Early Lightcurves of Type Ia Supernovae are Consistent with Nondegenerate Progenitor Companions

TL;DR

This study analyzes early lightcurves of nearby Type Ia supernovae with multiwavelength data, finding some blue excesses but no strong evidence to favor nondegenerate companions as the main progenitors.

Contribution

It provides an unbiased, multiwavelength dataset of nine SNe Ia with early observations, challenging previous claims about their early color diversity and progenitor systems.

Findings

Three of nine SNe Ia show early blue excesses.

No significant statistical evidence against single-degenerate progenitors.

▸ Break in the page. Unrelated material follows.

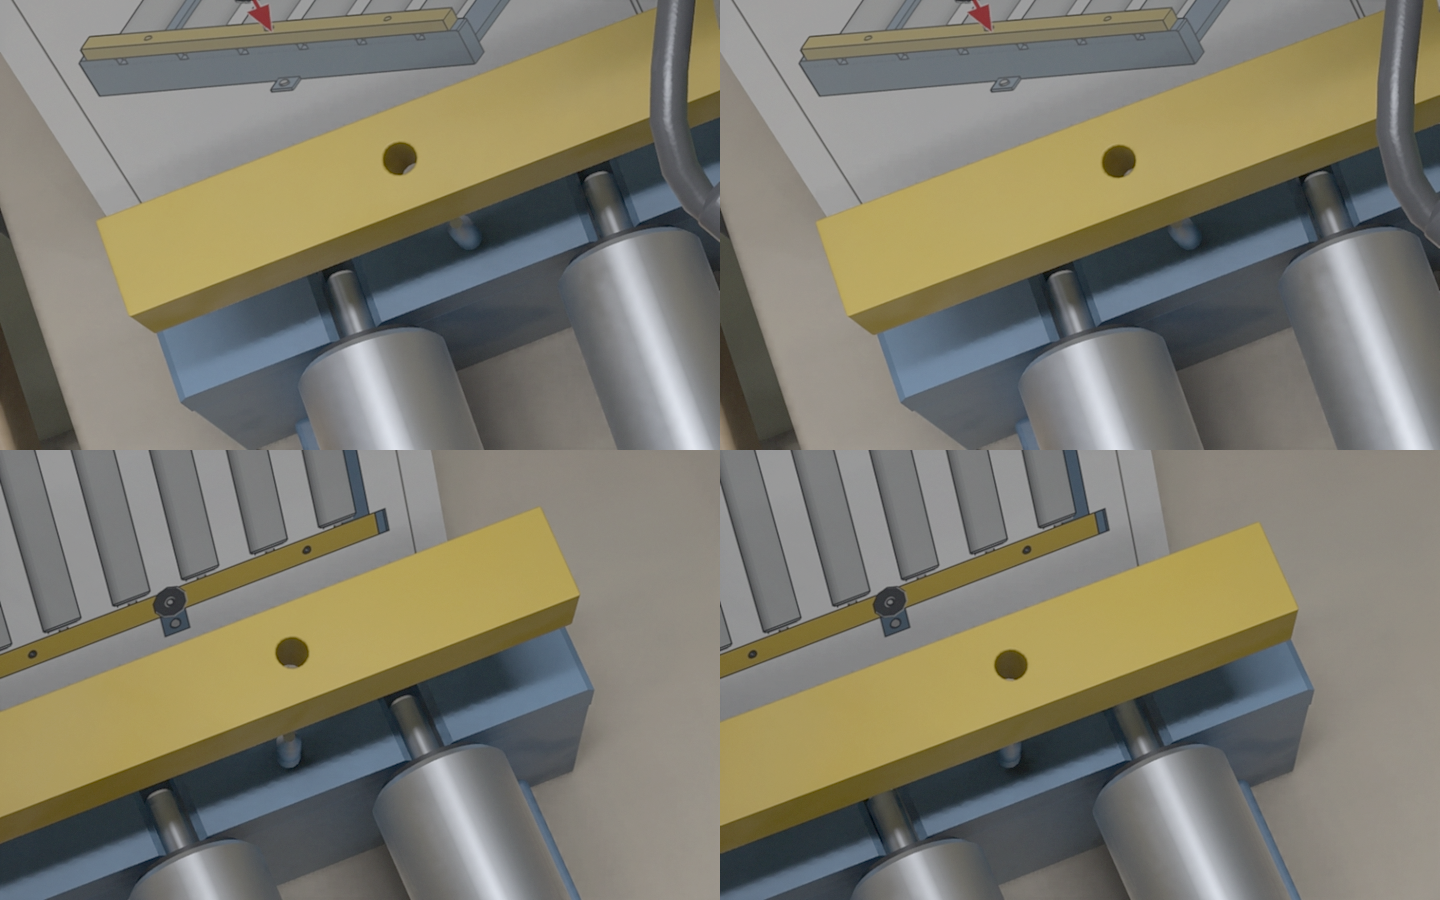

Most SNe Ia are near-UV-blue, contrary to earlier studies.

Abstract

If Type Ia supernovae (SNe~Ia) result from a white dwarf being ignited by Roche lobe overflow from a nondegenerate companion, then as the supernova explosion runs into the companion star its ejecta will be shocked, causing an early blue excess in the lightcurve. A handful of these excesses have been found in single-object studies, but inferences about the population of SNe~Ia as a whole have been limited because of the rarity of multiwavelength followup within days of explosion. Here we present a three-year investigation yielding an unbiased sample of nine nearby ($z<0.01$) SNe~Ia with exemplary early data. The data are truly multiwavelength, covering $UBVgri$ and Swift bandpasses, and also early, with an average first epoch 16.0 days before maximum light. Of the nine objects, three show early blue excesses. We do not find enough statistical evidence to reject the null hypothesis that SNe~Ia predominantly arise from Roche-lobe-overflowing single-degenerate systems ($p=0.94$). When looking at the objects' colors, we find the objects are almost uniformly near-UV-blue, in contrast to earlier literature samples which found that only a third of SNe~Ia are near-UV-blue, and we find a seemingly continuous range of $B-V$ colors in the days after explosion, again in contrast with earlier claims in the literature. This study highlights the importance of early, truly multiwavelength, high-cadence data in determining the progenitor systems of SNe~Ia and in revealing their diverse early behavior.